Can I install skills from private GitHub repositories?

Yes, the install-skill-from-github.py script can resolve and install skills from private repositories, provided your Git environment has appropriate authentication credentials (such as SSH keys or personal access tokens with repository access). The installer performs a sparse checkout of only the specific skill folder (e.g., skills/.curated/<skill-name>), validates the structure, and copies it to your local skill store while normalizing names and preventing path-traversal attacks.

Where should I place custom Python logic for my skill?

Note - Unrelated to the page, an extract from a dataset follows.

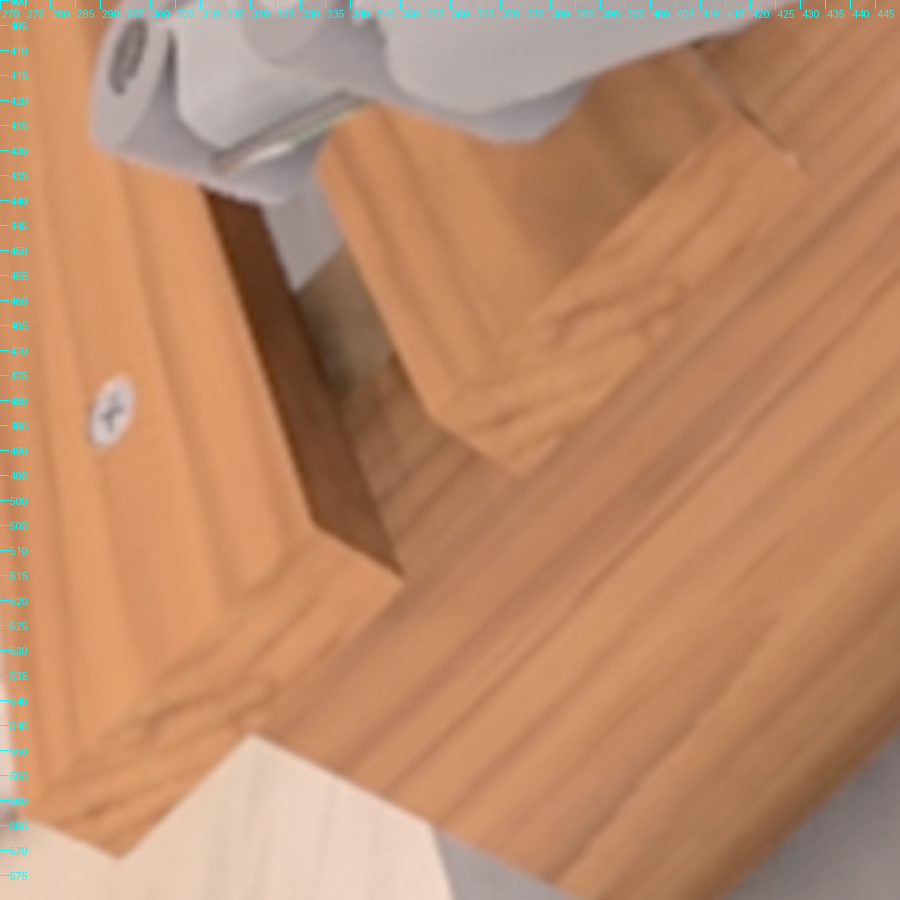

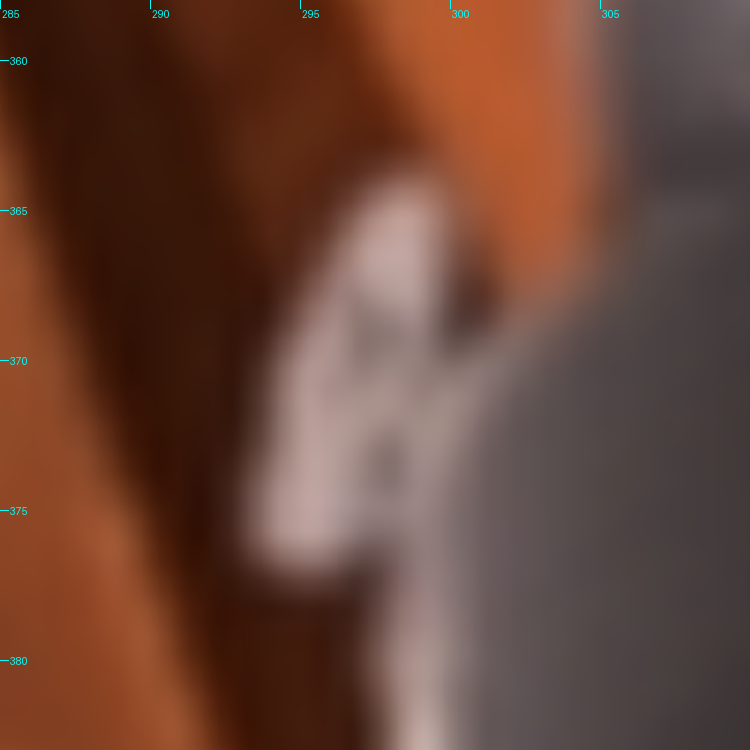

Place custom Python logic in the scripts/ subdirectory within your skill folder (e.g., skills/.curated/<skill>/scripts/). Reference these scripts from your openai.yaml file using the code field in tool definitions or by invoking them via function calls. This modular approach keeps your openai.yaml focused on the I/O contract while allowing complex implementations—such as API calls, data transformations, or external service integrations—to evolve independently in well-named helper modules.